正苦味はせいくみと読みます。ただし、「しょうくみ」という読み方も使われてきました。硫酸マグネシウムの水和物のことで、医薬品としては、経口投与により下剤の薬として位置づけられています。そういえば、「ミネラルウォーターのコントレックスを飲むと便秘にいい」といったことをよく聞きますが、コントレックスにはマグネシウムイオンや硫酸イオンか多く含まれているので、下剤としての効果が期待できることは然りですね。

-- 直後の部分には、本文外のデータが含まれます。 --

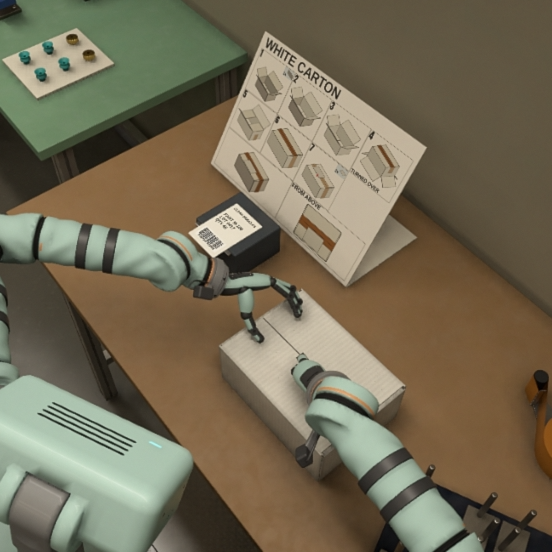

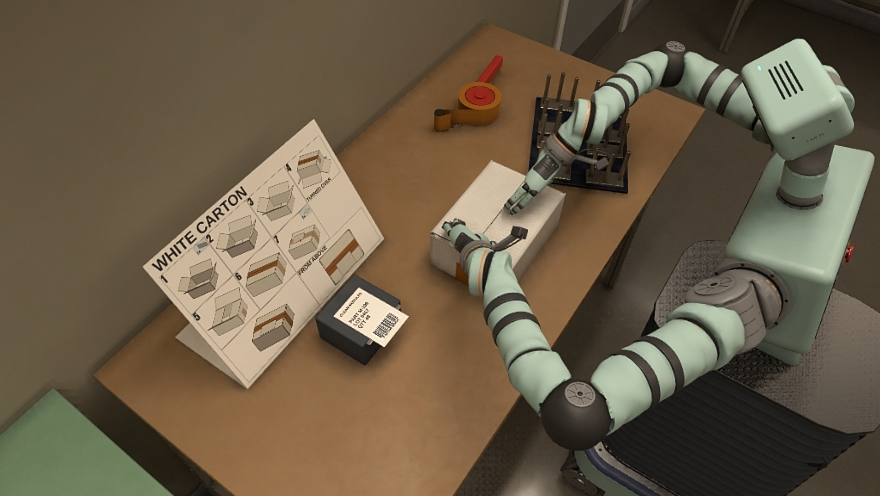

少し話がそれますが、これまで、泉質の適応症ではなく、主成分として含まれる物質の「医薬品としての効能」を述べてきました。そうなんです、薬機法(2014年薬事法から改訂)という法律があり、温泉は薬物ではないため、「○○に効く」、「○○に効果がある」というようなことは、薬機法の規定で記載してはいけないことになっているのです。すなわち効能を謳うこができません。そのため、「高血圧に適応がある」、つまり高血圧の方が温泉療養を行うのに適している泉質、すなわち 適応症 となどという回りくどい言い方をすることになっています。
硫酸塩泉の温泉地としては、すぐに思いつくだけでも、北陸の山代温泉や山中温泉、静岡の熱川温泉、群馬の伊香保温泉や四万温泉、湯宿温泉、島根の玉造温泉など、いっぱいあります。いずれも強酸性泉や硫黄泉のように刺激の強い温泉ではありませんね。
温泉旅館のホームページなどで、ちょっとだけでもその辺りの泉質の説明をしていただけると、正しい理解につながっていくのではないかと思います。